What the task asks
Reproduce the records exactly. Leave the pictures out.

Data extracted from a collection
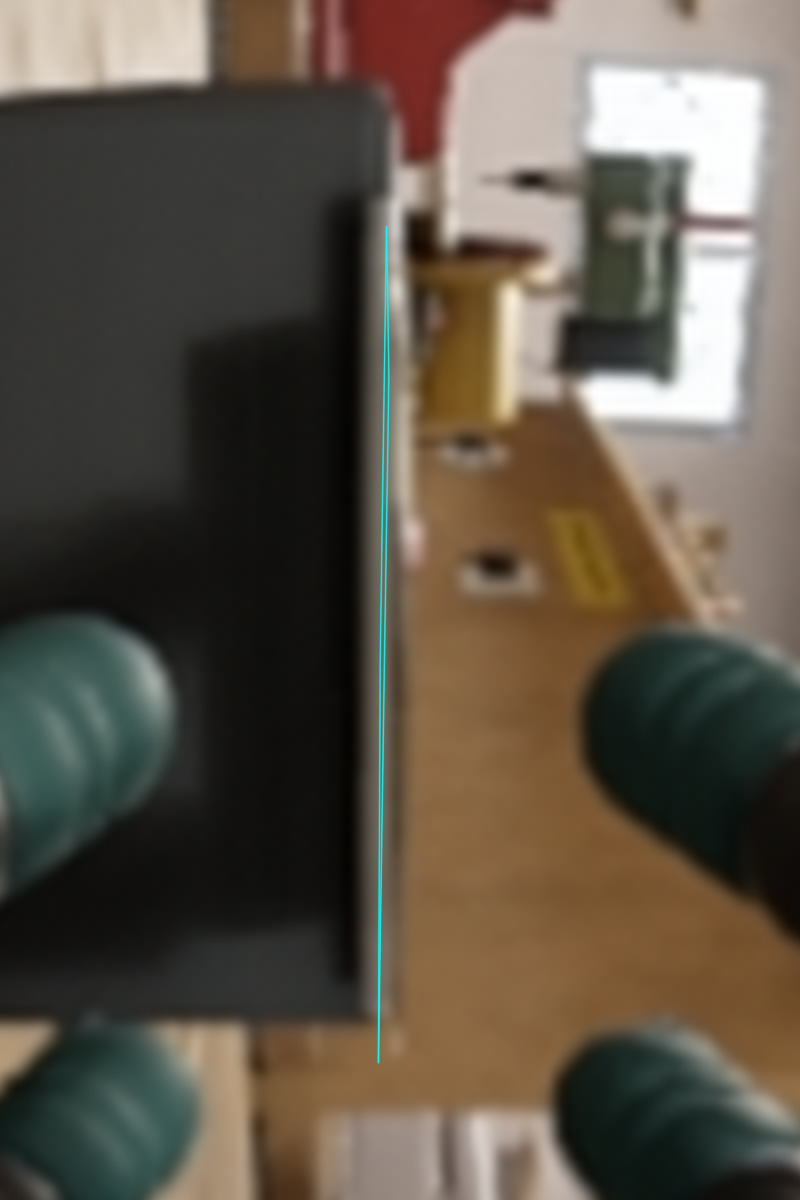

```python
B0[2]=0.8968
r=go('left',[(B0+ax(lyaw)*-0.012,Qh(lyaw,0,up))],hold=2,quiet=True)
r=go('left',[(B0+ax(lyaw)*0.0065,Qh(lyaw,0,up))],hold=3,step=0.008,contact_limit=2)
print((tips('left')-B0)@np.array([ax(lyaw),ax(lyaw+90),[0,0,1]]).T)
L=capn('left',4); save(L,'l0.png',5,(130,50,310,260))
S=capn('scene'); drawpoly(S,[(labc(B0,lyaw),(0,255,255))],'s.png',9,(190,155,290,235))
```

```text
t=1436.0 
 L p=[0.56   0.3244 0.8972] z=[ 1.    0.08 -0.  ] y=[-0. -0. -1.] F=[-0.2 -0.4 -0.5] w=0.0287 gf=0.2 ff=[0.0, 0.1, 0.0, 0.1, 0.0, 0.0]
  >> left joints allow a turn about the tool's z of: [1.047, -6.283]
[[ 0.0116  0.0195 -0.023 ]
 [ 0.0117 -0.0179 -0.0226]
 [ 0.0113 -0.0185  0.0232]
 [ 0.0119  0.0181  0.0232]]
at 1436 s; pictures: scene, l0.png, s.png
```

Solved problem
```python
B0[2]=0.8968
r=go('left',[(B0+ax(lyaw)*-0.012,Qh(lyaw,0,up))],hold=2,quiet=True)
r=go('left',[(B0+ax(lyaw)*0.0065,Qh(lyaw,0,up))],hold=3,step=0.008,contact_limit=2)
print((tips('left')-B0)@np.array([ax(lyaw),ax(lyaw+90),[0,0,1]]).T)
L=capn('left',4); save(L,'l0.png',5,(130,50,310,260))
S=capn('scene'); drawpoly(S,[(labc(B0,lyaw),(0,255,255))],'s.png',9,(190,155,290,235))
```

```text
t=1436.0 
 L p=[0.56   0.3244 0.8972] z=[ 1.    0.08 -0.  ] y=[-0. -0. -1.] F=[-0.2 -0.4 -0.5] w=0.0287 gf=0.2 ff=[0.0, 0.1, 0.0, 0.1, 0.0, 0.0]
  >> left joints allow a turn about the tool's z of: [1.047, -6.283]
[[ 0.0116  0.0195 -0.023 ]
 [ 0.0117 -0.0179 -0.0226]
 [ 0.0113 -0.0185  0.0232]
 [ 0.0119  0.0181  0.0232]]
at 1436 s; pictures: scene, l0.png, s.png
```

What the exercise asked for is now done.